From Where I Sit

Rationalization

Logic and critical thinking seem to go out the door when we have to face the consequences of our actions or the actions of others.

Today I sit at my desk not wanting to be here, the guilt I had rationalized away as a working mom is working overtime on my psyche and emotions. My housekeeper has hung up on me, my ex-husband is refusing my calls, my kids think I'm nuts....they've moved on, I cannot, yet.

I've finally coordinated my schedule enough to attend two classes one night a week, mind you this is no mean feat, with three kids, a housekeeper just can't seem to work overtime, and an ex-husband who, in marriage, never had time for a family, and in divorce has all the time in the world, unless I have something planned.

Hard work, more hard work, and more hard work, had allowed me to move my family to a more rural suburban area, the price is a long commute, the perks is a relatively low crime rate, but an increasing rate of teen-on-teen violence, fresh air, and a community sports organization as well as outreach programs for at risk children my ex and I have built and maintained for the last 7 years. We became complacent.

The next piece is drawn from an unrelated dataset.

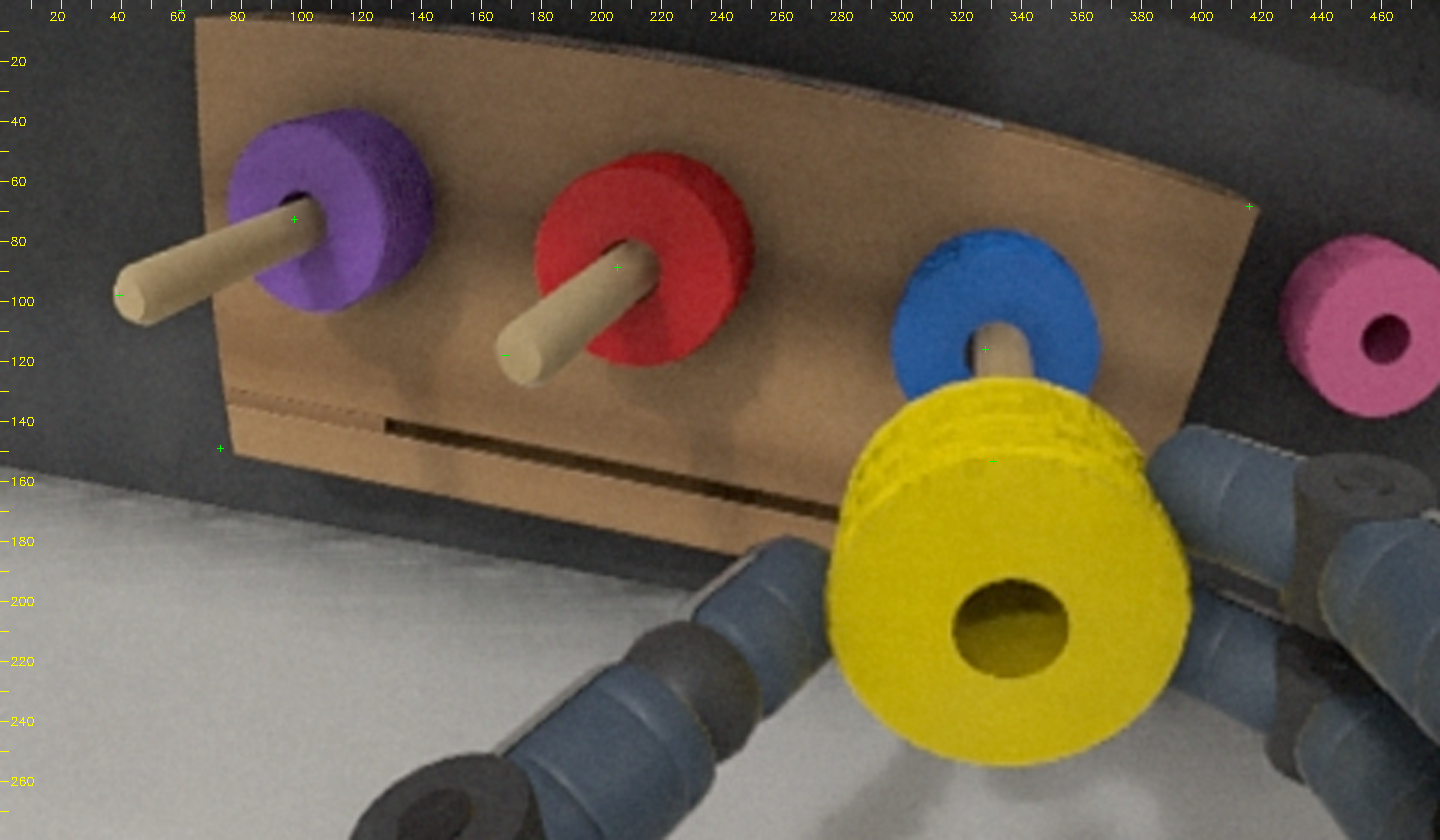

Last night my children witnessed violence, not the violence of Yosemite Sam going after that Rascally Rabbit, or the streetchase of an Steven Seagal movie, real violence, real guns, real bullets, real flesh being penetrated.

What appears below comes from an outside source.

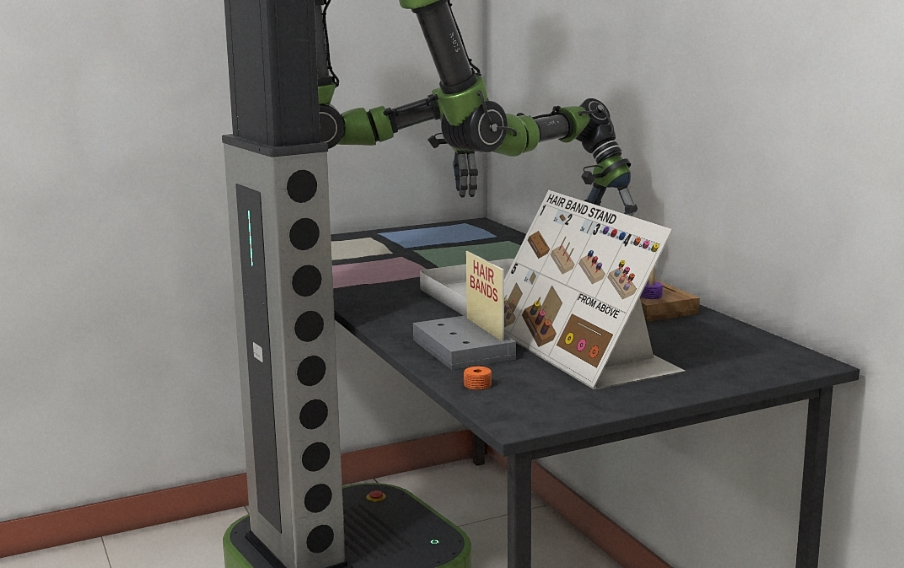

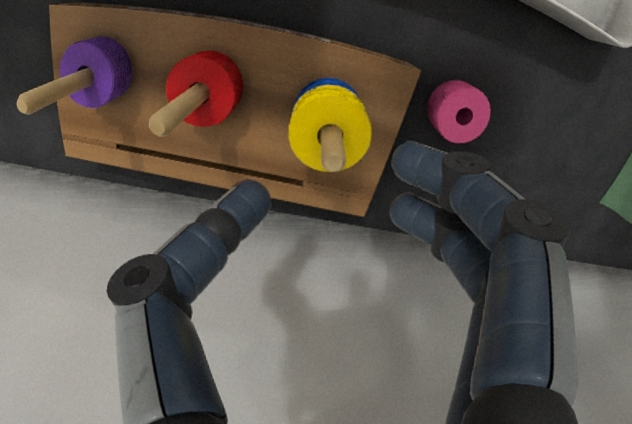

You would think a local high school sporting event would be relatively safe venue for families and kids to be at, less than 500 yards away, young men were taking revenge for an act perceived or otherwise on another young man, while my son was walking back from the snack bar to get his sisters some gummy bears.

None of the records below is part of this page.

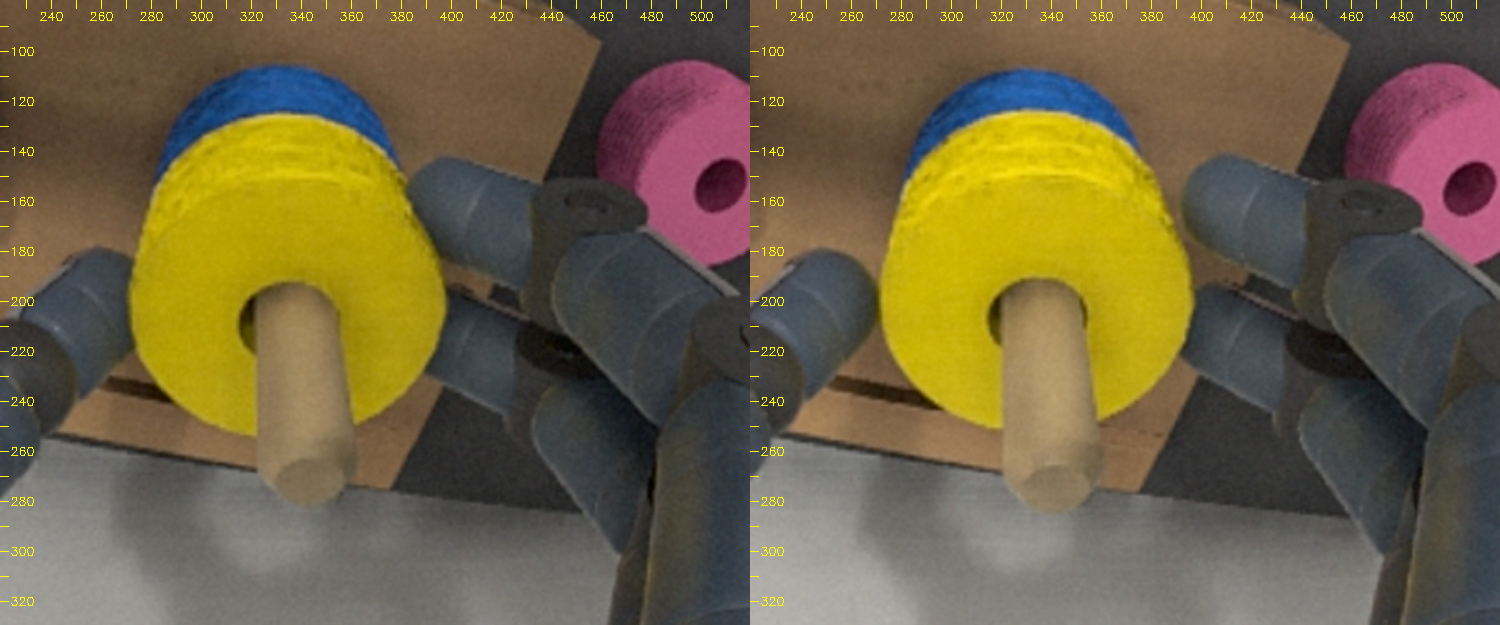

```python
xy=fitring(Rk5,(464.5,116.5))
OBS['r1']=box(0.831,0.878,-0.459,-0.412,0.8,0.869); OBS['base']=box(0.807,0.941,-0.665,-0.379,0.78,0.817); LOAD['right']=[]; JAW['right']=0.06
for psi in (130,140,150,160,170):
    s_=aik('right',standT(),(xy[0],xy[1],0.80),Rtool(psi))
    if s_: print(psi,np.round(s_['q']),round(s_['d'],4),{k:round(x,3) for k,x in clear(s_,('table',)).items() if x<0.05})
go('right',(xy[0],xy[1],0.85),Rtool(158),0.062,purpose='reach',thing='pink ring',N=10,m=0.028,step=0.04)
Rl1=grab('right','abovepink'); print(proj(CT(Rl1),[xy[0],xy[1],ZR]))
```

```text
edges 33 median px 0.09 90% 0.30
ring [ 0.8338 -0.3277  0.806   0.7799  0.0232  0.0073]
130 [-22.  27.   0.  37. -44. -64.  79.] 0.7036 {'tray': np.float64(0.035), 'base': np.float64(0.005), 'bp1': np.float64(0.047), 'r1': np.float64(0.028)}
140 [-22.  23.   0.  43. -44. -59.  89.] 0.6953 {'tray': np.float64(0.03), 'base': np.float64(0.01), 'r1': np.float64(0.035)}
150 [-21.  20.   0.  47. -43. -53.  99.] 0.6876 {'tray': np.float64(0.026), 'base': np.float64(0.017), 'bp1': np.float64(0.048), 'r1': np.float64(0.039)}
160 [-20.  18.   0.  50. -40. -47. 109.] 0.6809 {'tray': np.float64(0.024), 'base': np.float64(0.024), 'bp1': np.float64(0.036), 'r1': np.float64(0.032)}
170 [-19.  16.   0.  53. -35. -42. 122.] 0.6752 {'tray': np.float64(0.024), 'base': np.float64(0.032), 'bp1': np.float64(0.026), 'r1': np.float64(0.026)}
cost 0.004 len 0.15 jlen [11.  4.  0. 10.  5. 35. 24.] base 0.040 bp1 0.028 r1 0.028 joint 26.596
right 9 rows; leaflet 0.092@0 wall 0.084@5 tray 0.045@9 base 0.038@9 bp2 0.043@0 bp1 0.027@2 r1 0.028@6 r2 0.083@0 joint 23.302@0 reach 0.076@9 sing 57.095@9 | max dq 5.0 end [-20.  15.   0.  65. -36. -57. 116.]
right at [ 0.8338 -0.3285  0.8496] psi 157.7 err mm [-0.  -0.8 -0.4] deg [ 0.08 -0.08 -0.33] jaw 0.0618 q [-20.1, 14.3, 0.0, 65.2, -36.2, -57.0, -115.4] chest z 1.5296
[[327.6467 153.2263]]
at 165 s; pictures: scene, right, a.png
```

Gunshots disrupted an event where there competion was not for territory but for a blip in the local paper, maybe a picture..... What does a parent who is out on there field coaching kids is to do? Protect the children he is coaching or the protect his own children watching in the stands? Or protect his child who is in the line of fire?

What does my friend do? Try to protect her friend's children that she brought to the event? OR try to prtect her child that is competing on the field?

What I am to do?

Everyone came home safe, the daughters were bathed and put to bed, the 4 year old complaining about everyone screaming and crying and that my friend "smothered her" and that she never did get her gummy bears, the 5 year old complained that daddy squeezed her too tight, the friend was reassured, the young boy was allowed to tremble and cry while I held him, the ex-husband fell asleep on the couch after consuming three wine coolers (wimp)...and I got very little sleep last night.

To some this a everyday occurrence, met with smug acceptance or helplessness, I am no stranger to crime or violence, having lived a life drug use and incarceration.

I have rationalized that this was an isolated case, that no matter where you live you cannot get away from it, that for every child that we've managed to take into our homes, feed, clothe and get help for there are many more that we may not get to, that being a full-time mom will make very little difference. I've even rationalize that the 14 year old boy that my son get shot down like a dog, that I could not do anything about. But i don't want to be here, I want to be home.

Our neighbor a sheriff came over and questioned my son this morning, my son had very little to offer as to details as he saw the boy get killed and not the actually shooters his back was turned as they had already caught the young men who fired the shots, The Grant Hill sneaks that were being held as a reward for a good report immediately went on his feet this morning.

The kids had gummy bears over yogurt for breakfast, The ex had a bit of the hair of the dog and went to work, and so did I.

But I don't want to be here, I want to be home.